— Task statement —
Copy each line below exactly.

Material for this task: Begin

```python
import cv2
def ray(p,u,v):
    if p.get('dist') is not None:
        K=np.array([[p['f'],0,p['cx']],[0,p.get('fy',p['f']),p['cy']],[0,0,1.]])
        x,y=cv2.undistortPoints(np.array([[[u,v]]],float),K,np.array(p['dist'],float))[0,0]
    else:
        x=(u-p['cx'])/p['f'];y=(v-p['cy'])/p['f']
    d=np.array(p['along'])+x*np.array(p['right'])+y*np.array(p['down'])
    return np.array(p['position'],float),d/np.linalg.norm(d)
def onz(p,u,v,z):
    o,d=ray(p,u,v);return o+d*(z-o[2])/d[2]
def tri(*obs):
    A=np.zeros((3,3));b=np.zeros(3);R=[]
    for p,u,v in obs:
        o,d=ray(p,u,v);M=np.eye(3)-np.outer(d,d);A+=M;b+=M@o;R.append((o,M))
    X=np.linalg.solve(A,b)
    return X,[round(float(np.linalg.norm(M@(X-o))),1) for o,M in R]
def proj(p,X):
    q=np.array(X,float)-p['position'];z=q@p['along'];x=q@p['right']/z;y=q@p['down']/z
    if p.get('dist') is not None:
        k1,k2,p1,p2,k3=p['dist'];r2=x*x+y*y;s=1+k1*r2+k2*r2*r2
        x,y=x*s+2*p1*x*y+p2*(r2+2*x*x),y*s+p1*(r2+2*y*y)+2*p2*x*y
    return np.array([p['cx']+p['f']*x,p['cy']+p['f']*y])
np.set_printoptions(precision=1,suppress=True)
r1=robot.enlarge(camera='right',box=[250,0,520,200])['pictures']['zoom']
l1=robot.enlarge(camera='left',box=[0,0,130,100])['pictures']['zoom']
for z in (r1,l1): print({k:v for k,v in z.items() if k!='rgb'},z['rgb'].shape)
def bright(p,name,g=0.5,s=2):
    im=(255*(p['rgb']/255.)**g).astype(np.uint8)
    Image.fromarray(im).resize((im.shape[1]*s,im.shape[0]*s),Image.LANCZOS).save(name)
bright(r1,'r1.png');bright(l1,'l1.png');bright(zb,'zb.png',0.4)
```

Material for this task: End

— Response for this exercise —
```python
import cv2
def ray(p,u,v):
    if p.get('dist') is not None:
        K=np.array([[p['f'],0,p['cx']],[0,p.get('fy',p['f']),p['cy']],[0,0,1.]])
        x,y=cv2.undistortPoints(np.array([[[u,v]]],float),K,np.array(p['dist'],float))[0,0]
    else:
        x=(u-p['cx'])/p['f'];y=(v-p['cy'])/p['f']
    d=np.array(p['along'])+x*np.array(p['right'])+y*np.array(p['down'])
    return np.array(p['position'],float),d/np.linalg.norm(d)
def onz(p,u,v,z):
    o,d=ray(p,u,v);return o+d*(z-o[2])/d[2]
def tri(*obs):
    A=np.zeros((3,3));b=np.zeros(3);R=[]
    for p,u,v in obs:
        o,d=ray(p,u,v);M=np.eye(3)-np.outer(d,d);A+=M;b+=M@o;R.append((o,M))
    X=np.linalg.solve(A,b)
    return X,[round(float(np.linalg.norm(M@(X-o))),1) for o,M in R]
def proj(p,X):
    q=np.array(X,float)-p['position'];z=q@p['along'];x=q@p['right']/z;y=q@p['down']/z
    if p.get('dist') is not None:
        k1,k2,p1,p2,k3=p['dist'];r2=x*x+y*y;s=1+k1*r2+k2*r2*r2
        x,y=x*s+2*p1*x*y+p2*(r2+2*x*x),y*s+p1*(r2+2*y*y)+2*p2*x*y
    return np.array([p['cx']+p['f']*x,p['cy']+p['f']*y])
np.set_printoptions(precision=1,suppress=True)
r1=robot.enlarge(camera='right',box=[250,0,520,200])['pictures']['zoom']
l1=robot.enlarge(camera='left',box=[0,0,130,100])['pictures']['zoom']
for z in (r1,l1): print({k:v for k,v in z.items() if k!='rgb'},z['rgb'].shape)
def bright(p,name,g=0.5,s=2):
    im=(255*(p['rgb']/255.)**g).astype(np.uint8)
    Image.fromarray(im).resize((im.shape[1]*s,im.shape[0]*s),Image.LANCZOS).save(name)
bright(r1,'r1.png');bright(l1,'l1.png');bright(zb,'zb.png',0.4)
```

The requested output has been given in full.